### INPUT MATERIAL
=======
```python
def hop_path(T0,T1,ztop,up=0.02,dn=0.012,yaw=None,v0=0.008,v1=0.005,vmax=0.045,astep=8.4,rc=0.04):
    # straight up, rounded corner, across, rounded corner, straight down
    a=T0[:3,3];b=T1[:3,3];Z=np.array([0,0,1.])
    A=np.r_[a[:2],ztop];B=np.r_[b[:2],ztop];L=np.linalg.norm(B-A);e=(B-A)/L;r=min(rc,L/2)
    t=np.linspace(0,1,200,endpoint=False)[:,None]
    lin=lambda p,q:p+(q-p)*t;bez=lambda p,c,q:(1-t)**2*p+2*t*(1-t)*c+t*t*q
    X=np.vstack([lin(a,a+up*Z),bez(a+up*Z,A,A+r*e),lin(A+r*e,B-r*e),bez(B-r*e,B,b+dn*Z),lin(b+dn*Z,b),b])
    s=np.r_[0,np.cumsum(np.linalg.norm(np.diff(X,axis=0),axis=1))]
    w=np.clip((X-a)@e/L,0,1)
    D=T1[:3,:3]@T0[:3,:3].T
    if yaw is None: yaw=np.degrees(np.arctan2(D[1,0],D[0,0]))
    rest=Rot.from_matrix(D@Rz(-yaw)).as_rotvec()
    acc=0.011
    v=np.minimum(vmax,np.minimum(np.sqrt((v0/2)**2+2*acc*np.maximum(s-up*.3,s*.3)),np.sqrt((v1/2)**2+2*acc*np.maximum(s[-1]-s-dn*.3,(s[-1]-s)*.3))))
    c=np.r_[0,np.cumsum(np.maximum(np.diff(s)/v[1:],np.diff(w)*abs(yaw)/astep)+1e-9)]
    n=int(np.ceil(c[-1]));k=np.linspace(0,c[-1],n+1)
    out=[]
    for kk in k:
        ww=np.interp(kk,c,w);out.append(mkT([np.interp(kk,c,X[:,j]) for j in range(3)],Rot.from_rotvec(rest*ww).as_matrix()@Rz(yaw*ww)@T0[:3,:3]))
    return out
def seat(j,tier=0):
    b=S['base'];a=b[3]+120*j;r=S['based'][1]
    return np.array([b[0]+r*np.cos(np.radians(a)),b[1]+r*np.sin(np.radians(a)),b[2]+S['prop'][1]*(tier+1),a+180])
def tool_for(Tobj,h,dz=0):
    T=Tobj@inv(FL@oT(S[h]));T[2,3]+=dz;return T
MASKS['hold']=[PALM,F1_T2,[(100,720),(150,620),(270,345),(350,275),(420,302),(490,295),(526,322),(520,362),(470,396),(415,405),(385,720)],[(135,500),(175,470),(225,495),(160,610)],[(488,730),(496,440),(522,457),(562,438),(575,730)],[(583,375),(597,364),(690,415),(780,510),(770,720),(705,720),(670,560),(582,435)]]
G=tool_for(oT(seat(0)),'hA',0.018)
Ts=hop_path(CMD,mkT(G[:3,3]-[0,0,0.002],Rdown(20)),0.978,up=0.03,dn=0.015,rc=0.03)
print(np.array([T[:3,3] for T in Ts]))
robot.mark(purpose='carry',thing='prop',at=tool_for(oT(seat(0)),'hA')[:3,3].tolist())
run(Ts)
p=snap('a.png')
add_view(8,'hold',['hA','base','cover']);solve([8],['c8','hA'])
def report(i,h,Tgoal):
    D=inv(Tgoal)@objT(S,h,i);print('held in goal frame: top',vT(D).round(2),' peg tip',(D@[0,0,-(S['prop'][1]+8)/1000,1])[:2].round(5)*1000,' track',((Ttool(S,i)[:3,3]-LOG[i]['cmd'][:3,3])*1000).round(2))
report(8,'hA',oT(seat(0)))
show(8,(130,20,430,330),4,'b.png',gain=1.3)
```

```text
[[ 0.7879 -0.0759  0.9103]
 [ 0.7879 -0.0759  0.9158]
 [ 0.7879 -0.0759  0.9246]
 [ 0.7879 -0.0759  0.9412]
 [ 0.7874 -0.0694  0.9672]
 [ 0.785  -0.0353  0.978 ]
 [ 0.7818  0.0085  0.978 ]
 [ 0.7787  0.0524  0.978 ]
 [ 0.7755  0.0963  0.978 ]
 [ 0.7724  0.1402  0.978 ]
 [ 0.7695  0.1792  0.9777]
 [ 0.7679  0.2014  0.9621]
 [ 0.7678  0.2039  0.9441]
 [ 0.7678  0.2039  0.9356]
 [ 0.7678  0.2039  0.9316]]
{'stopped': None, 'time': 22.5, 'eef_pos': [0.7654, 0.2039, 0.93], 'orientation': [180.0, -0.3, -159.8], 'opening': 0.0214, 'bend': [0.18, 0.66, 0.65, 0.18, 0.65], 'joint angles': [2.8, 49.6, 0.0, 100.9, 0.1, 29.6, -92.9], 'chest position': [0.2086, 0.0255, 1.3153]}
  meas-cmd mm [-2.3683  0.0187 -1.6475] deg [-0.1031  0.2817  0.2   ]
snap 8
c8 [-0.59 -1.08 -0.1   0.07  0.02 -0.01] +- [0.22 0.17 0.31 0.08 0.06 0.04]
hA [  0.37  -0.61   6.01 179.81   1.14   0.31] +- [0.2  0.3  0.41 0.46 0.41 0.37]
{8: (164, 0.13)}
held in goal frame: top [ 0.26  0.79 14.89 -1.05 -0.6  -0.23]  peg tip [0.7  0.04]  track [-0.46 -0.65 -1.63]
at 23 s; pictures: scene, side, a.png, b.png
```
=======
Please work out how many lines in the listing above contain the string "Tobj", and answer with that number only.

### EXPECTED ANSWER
2